Violences, exclusions, insécurités : aucun de ces problèmes, Messieurs les politiques, ne peuvent trouver de solutions profondes et durables dans l'ordre sécuritaire et carcéral. Aucuns. Ils se trouvent dans l'espace de l'ALTERITE, cet espace de participation où je me reconnais être humain, avec cet Autre, vous savez celui qui vous est si étranger, que vous ne pouvez même pas voir, qui ne mobilise pas votre Désir si empêtré dans son corset et dans son blindage. Il se trouve dans cette recherche du sens, dans la rencontre inter-humaine... Parfois ce Désir, il n'a jamais été mis en action ou il s' est cassé, purement et simplement à cause d'histoires qui ne font pas rêver et qui se terminent mal. Des histoires comme ça, je pourrais vous en raconter par centaines... Mais il est là, il couve, il attend sa résurrection. Il attend des oreilles à l'écoute, des yeux qui brillent, des mains qui le prenne par la main et qui ne le lâche pas jusqu'à temps qu'il surgisse. Ca prend du temps, tout ça, parfois même des années. Parfois, il vient et il s'en va, aussi vite qu'une étincelle, alors il faut recommencer à zéro.
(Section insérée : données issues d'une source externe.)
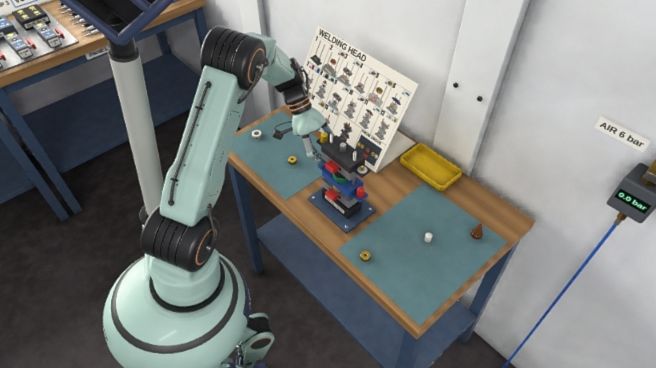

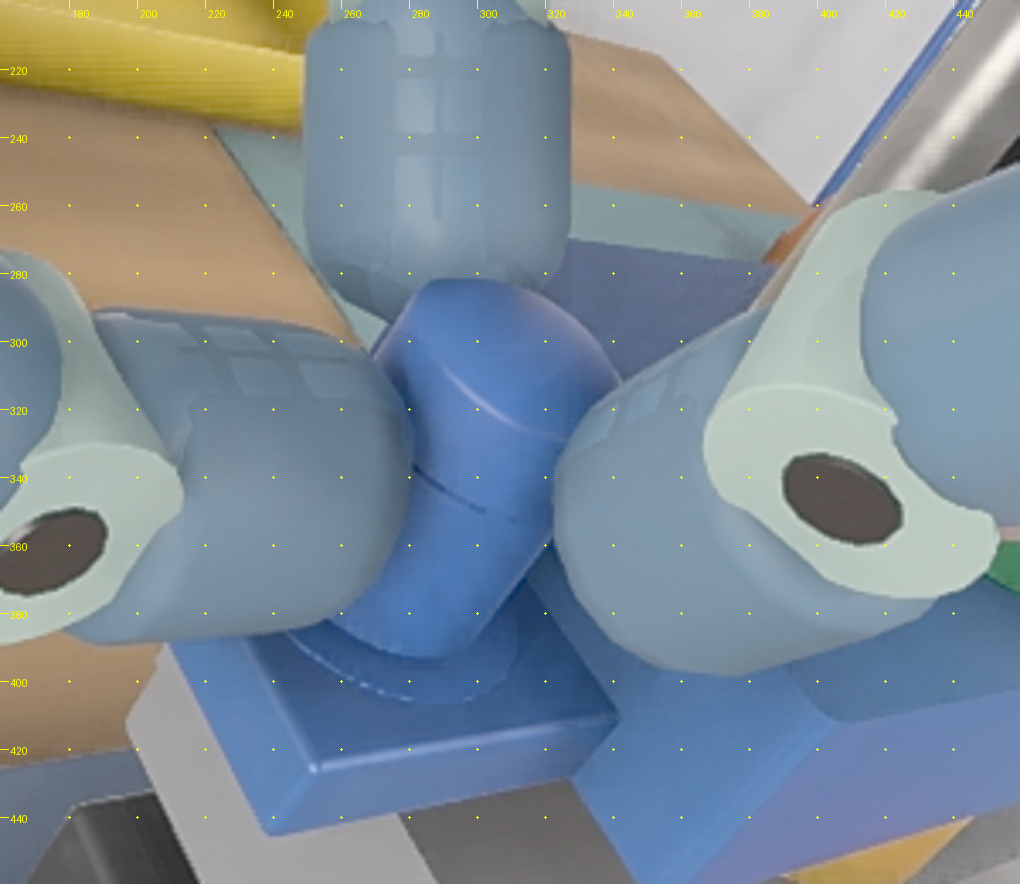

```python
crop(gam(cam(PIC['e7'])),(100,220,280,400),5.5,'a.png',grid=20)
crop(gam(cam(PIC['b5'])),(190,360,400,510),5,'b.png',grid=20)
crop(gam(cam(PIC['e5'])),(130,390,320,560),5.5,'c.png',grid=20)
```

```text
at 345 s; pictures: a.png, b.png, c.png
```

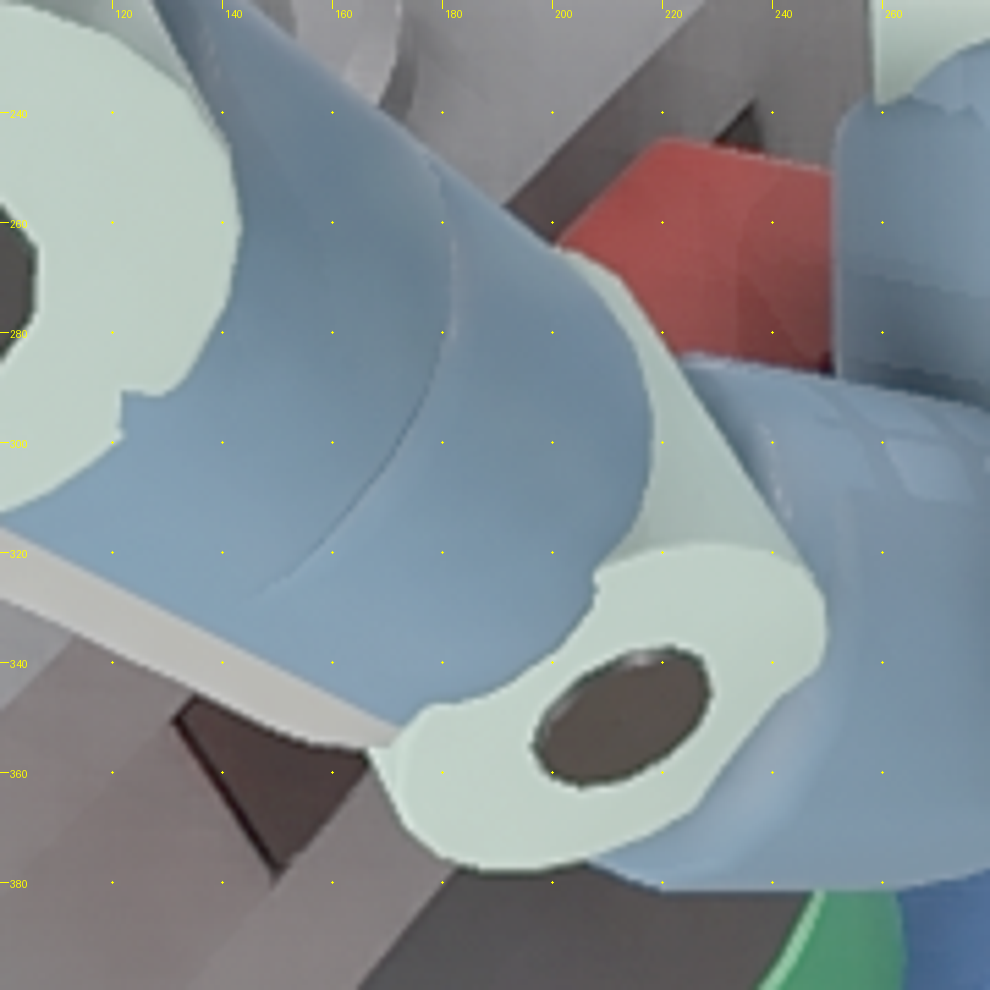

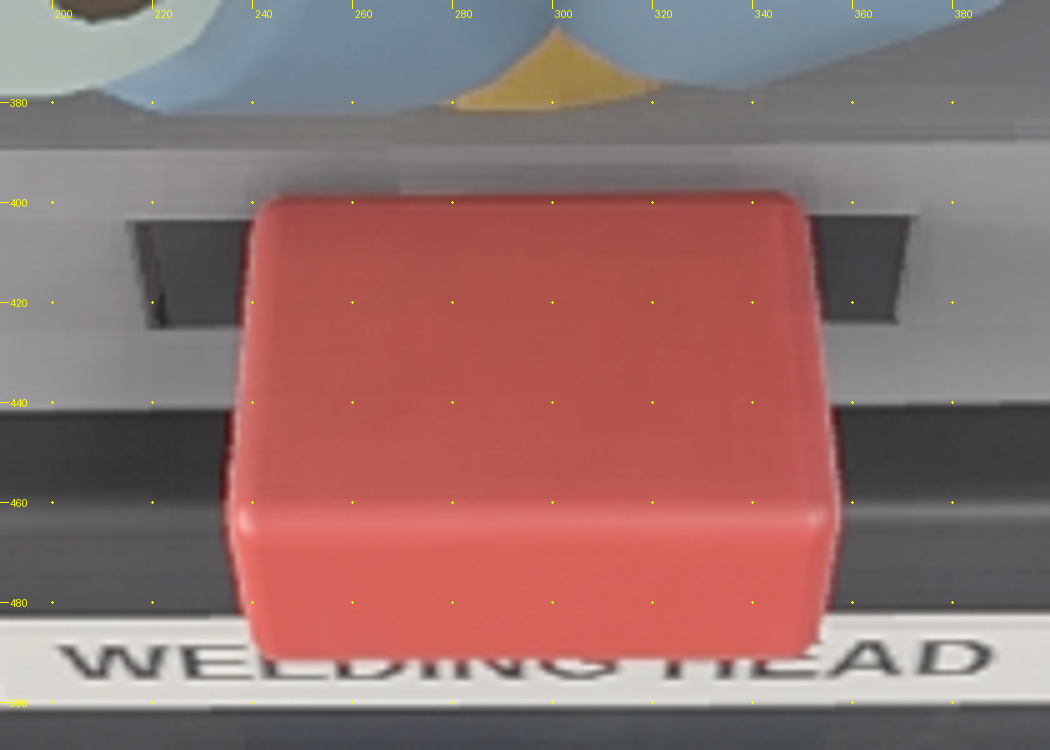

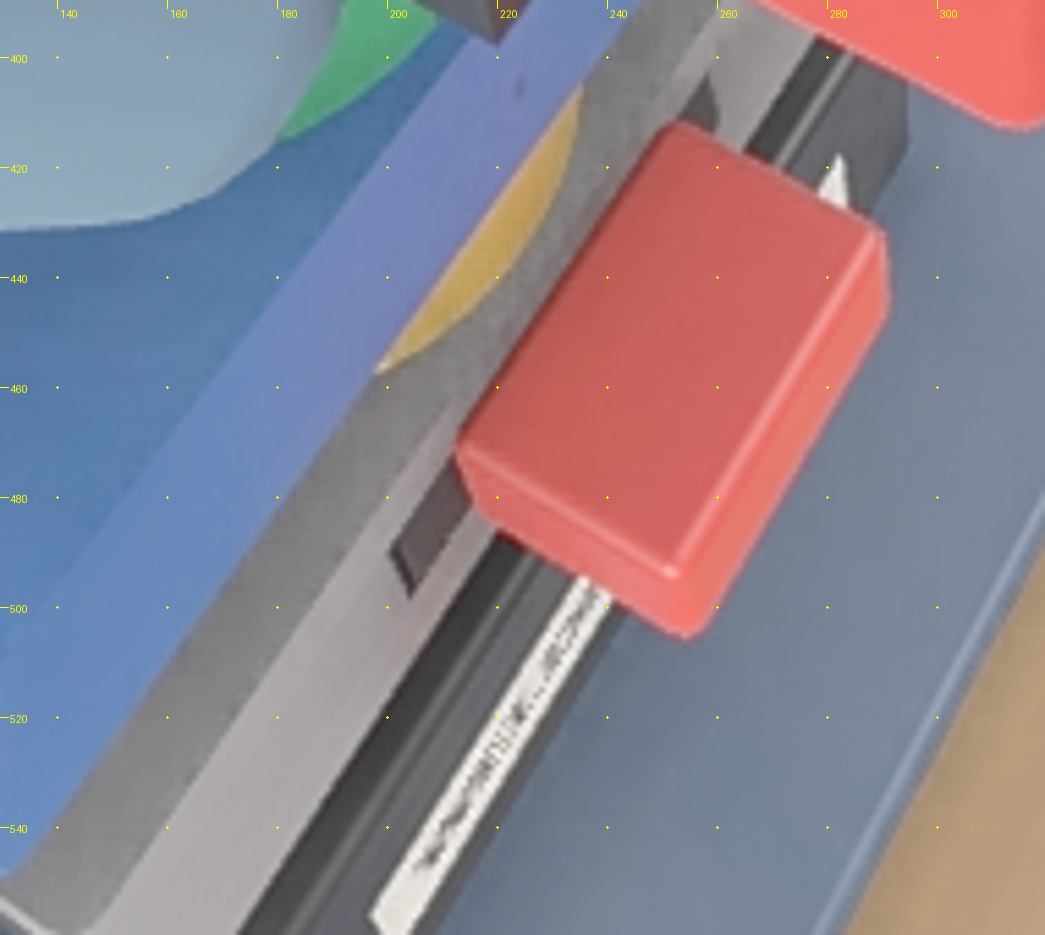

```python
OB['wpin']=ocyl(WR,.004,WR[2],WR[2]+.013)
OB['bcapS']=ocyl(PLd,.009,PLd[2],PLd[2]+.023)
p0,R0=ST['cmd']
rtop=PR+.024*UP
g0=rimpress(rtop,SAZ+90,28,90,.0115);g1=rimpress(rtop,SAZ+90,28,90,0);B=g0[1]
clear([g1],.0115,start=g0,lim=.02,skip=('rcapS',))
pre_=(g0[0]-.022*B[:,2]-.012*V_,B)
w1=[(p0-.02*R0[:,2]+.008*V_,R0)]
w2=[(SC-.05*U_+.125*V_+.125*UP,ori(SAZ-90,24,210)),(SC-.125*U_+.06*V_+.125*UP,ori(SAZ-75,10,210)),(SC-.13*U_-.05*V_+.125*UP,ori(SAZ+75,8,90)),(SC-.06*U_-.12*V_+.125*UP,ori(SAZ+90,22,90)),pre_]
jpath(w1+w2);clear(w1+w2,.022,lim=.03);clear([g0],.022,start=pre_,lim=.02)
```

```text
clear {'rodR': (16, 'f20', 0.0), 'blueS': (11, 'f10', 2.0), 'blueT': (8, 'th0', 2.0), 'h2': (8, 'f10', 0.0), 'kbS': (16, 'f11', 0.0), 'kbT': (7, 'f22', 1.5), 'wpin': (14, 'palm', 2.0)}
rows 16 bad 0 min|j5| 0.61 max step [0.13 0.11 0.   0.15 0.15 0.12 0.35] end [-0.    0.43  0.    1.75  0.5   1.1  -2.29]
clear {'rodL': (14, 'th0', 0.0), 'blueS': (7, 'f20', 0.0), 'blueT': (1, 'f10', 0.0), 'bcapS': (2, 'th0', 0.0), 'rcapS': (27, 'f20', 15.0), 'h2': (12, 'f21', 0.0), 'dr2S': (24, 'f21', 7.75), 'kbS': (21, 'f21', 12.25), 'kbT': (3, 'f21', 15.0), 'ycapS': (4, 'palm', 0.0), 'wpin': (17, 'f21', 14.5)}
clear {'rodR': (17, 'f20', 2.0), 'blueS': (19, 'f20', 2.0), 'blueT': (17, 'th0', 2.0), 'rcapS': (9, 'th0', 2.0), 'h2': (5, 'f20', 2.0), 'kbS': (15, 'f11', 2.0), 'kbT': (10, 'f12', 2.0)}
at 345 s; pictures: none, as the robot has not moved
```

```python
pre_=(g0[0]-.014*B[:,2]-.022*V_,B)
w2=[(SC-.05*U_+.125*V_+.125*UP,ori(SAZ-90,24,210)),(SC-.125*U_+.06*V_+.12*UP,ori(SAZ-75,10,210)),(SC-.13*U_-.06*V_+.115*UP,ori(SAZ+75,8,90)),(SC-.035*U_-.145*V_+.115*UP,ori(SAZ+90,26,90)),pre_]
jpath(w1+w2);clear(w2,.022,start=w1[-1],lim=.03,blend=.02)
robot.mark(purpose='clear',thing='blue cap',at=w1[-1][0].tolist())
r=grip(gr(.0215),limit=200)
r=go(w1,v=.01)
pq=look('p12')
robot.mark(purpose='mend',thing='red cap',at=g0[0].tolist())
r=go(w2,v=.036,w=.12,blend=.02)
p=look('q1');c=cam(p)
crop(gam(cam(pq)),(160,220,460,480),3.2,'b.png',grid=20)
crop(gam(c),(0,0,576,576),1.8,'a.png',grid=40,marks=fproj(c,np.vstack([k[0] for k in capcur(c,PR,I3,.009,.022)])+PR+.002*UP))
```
Parfois, il vient et il reste... Et c'est que du bonheur, pour celui qui le vit et pour celui (ou ceux ) qui le regarde vivre.

Les enseignants, les artistes, les éducateurs, les associatifs, les culturels, les psys, les médicaux, tous ceux qui se battent sur le terrain social, éducatif, artistique savent de quoi je parle. Alors, Messieurs les politiques, ne cassez pas notre travail, ne casser pas pour toujours ce fil tenu de Désir, laissez nous et donnez nous les moyens d'agir, dans ces territoires du Désir où tout est possible, si on y croit fort, comme l'Amour.

27/09/02 PAR LAURENCE KONIECZNY

Ecrit par libertad, à 22:19 dans la rubrique "Pour comprendre".